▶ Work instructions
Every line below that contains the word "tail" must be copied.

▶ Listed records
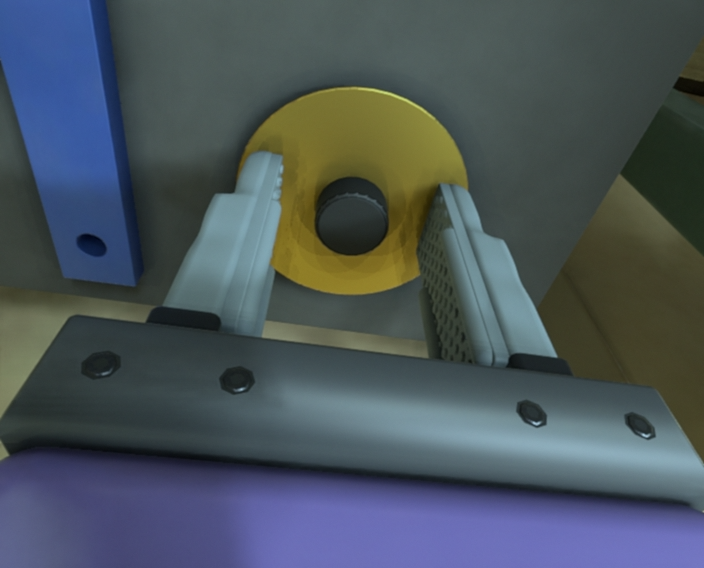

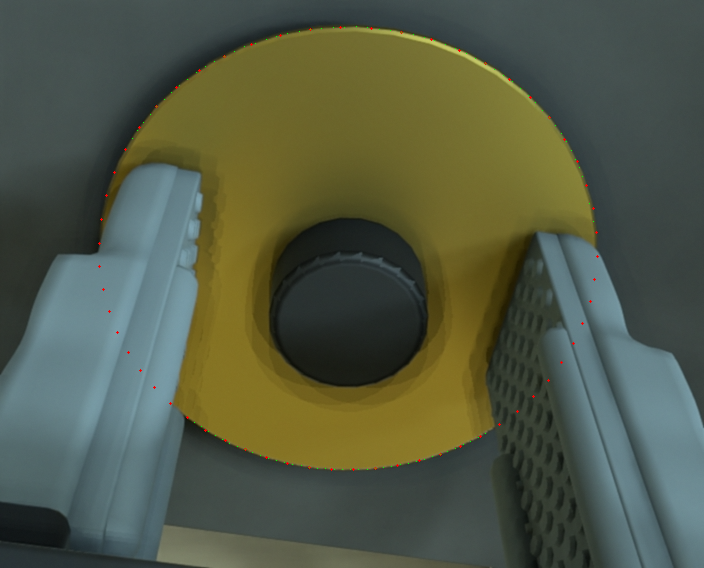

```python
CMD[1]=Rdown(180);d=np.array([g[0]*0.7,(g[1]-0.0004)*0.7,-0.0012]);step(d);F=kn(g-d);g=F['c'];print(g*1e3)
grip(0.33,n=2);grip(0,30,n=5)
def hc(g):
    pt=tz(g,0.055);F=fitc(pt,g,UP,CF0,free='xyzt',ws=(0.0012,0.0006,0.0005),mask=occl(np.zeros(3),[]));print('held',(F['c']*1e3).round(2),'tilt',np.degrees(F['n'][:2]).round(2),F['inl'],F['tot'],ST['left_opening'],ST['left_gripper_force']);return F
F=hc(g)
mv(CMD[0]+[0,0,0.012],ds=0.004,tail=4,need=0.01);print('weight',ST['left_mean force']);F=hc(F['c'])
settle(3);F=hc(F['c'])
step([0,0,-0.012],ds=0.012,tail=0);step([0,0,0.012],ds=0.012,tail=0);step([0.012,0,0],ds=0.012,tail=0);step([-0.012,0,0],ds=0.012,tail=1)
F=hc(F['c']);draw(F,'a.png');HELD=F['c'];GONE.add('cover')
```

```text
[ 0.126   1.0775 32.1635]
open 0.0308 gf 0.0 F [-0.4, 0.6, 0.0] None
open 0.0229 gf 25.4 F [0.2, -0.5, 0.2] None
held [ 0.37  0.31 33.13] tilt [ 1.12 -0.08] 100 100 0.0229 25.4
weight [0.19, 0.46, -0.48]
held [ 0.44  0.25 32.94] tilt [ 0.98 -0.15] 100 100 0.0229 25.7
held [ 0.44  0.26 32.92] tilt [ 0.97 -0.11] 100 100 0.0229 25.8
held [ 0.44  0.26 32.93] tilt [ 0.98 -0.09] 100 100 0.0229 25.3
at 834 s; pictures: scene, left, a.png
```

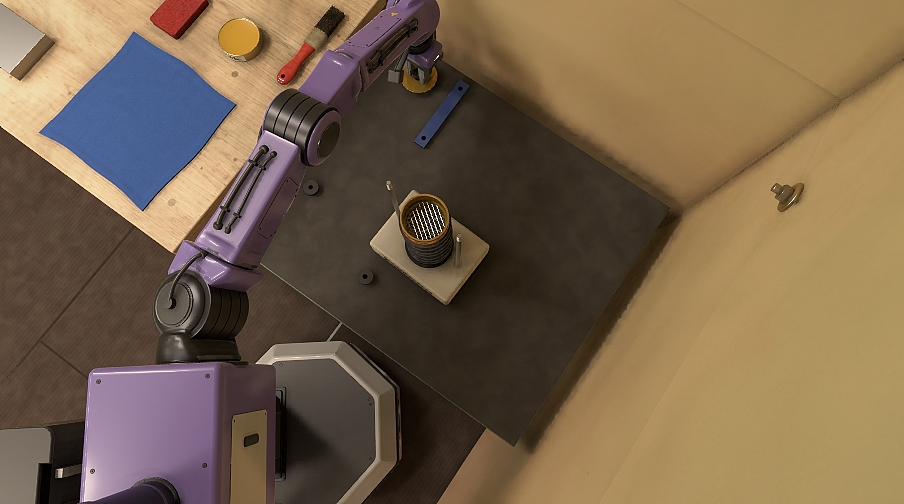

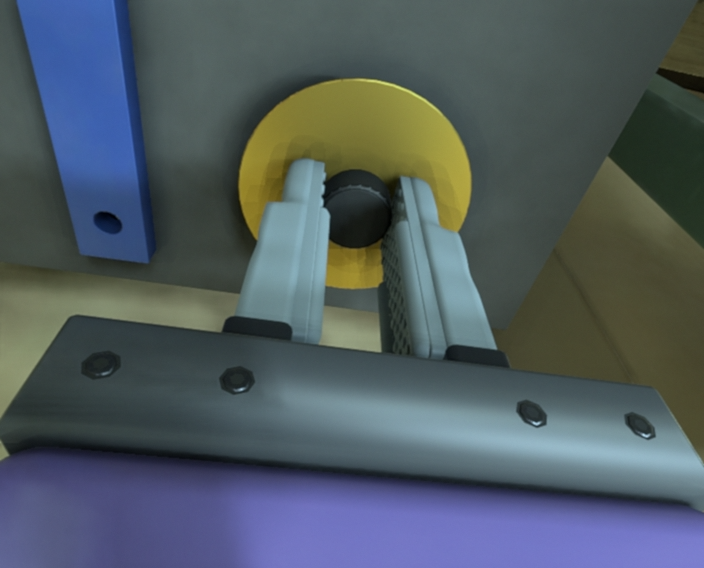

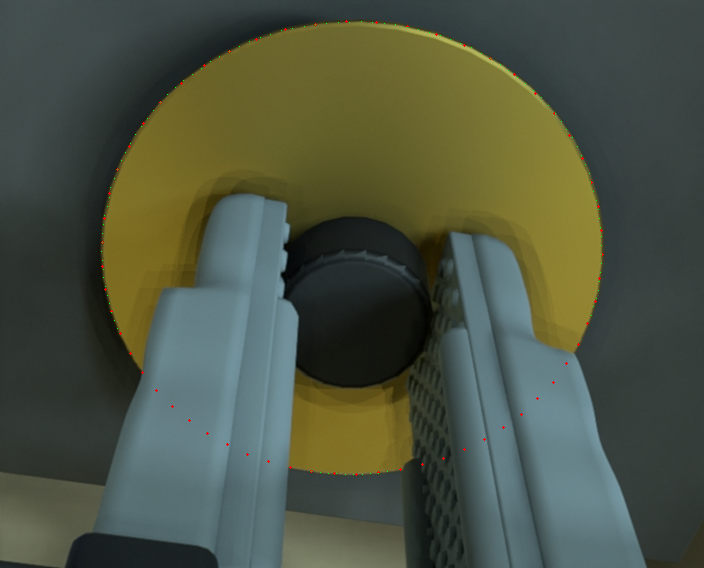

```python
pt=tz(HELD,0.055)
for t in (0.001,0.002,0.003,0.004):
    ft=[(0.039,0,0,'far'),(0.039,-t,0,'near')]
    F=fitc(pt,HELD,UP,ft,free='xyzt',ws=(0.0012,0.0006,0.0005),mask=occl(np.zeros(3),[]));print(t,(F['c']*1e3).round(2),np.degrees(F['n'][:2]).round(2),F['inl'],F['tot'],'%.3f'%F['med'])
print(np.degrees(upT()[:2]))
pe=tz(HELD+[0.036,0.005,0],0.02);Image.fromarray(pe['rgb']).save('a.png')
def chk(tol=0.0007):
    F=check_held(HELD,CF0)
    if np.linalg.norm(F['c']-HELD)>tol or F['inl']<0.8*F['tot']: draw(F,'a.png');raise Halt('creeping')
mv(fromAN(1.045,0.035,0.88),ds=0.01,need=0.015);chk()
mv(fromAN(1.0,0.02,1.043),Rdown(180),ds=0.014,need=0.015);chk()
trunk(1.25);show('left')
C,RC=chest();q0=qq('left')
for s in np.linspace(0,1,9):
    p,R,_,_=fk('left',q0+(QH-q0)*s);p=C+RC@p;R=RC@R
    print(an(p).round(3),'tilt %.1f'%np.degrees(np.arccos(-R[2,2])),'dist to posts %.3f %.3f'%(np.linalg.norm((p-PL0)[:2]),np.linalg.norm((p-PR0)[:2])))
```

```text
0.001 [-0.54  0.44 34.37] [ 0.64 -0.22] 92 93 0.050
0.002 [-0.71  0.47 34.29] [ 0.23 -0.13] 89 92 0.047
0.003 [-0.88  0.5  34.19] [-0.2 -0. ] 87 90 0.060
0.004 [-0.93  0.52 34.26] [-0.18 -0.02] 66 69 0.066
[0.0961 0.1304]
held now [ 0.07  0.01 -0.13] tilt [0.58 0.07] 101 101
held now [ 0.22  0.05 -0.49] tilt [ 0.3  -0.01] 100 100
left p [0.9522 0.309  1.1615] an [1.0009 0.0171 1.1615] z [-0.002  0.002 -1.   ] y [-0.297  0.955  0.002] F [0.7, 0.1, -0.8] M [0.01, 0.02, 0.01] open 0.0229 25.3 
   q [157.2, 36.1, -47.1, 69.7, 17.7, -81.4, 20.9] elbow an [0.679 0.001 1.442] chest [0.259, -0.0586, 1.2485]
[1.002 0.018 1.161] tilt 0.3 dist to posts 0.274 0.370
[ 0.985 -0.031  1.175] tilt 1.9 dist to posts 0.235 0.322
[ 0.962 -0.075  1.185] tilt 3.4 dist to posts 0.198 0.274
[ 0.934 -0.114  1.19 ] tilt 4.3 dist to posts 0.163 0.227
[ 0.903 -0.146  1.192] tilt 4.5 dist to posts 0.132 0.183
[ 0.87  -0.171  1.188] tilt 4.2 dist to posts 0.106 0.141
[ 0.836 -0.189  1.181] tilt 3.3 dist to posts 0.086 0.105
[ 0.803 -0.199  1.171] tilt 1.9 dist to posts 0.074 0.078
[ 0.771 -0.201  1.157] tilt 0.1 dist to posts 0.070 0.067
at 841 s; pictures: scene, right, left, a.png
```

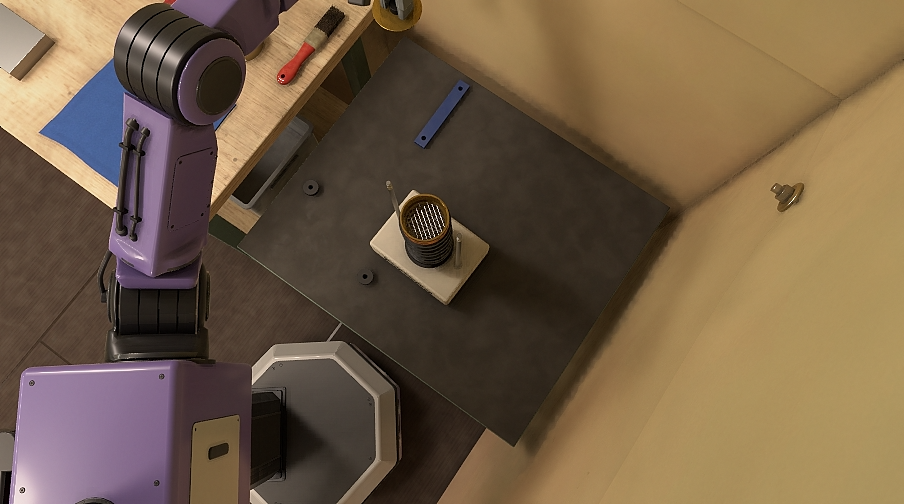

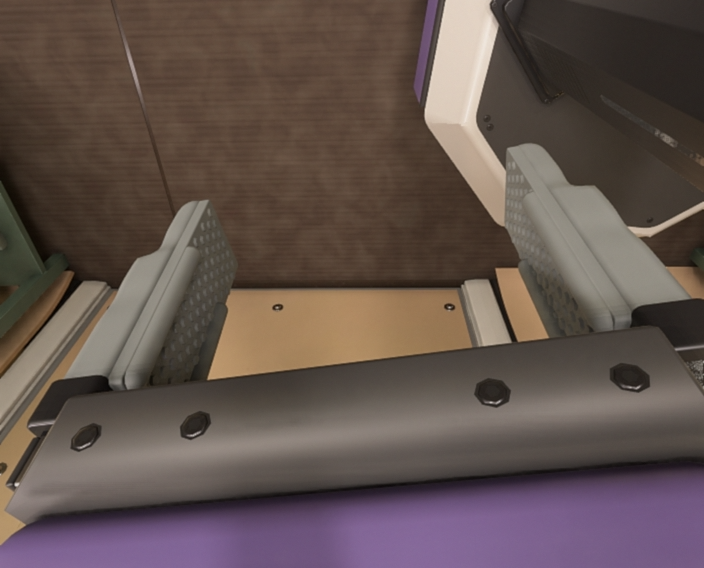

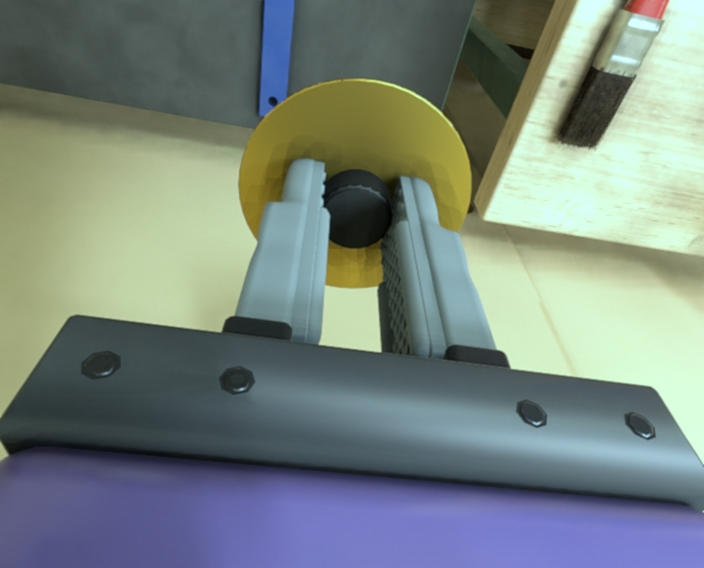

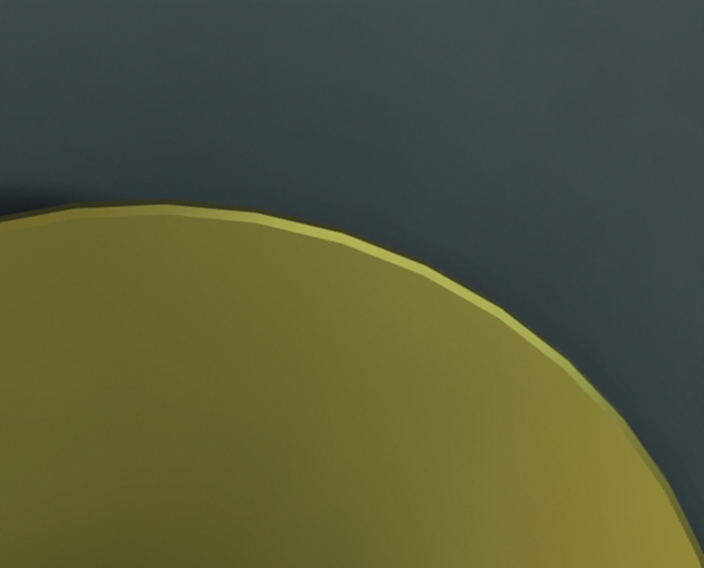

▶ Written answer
mv(CMD[0]+[0,0,0.012],ds=0.004,tail=4,need=0.01);print('weight',ST['left_mean force']);F=hc(F['c'])
step([0,0,-0.012],ds=0.012,tail=0);step([0,0,0.012],ds=0.012,tail=0);step([0.012,0,0],ds=0.012,tail=0);step([-0.012,0,0],ds=0.012,tail=1)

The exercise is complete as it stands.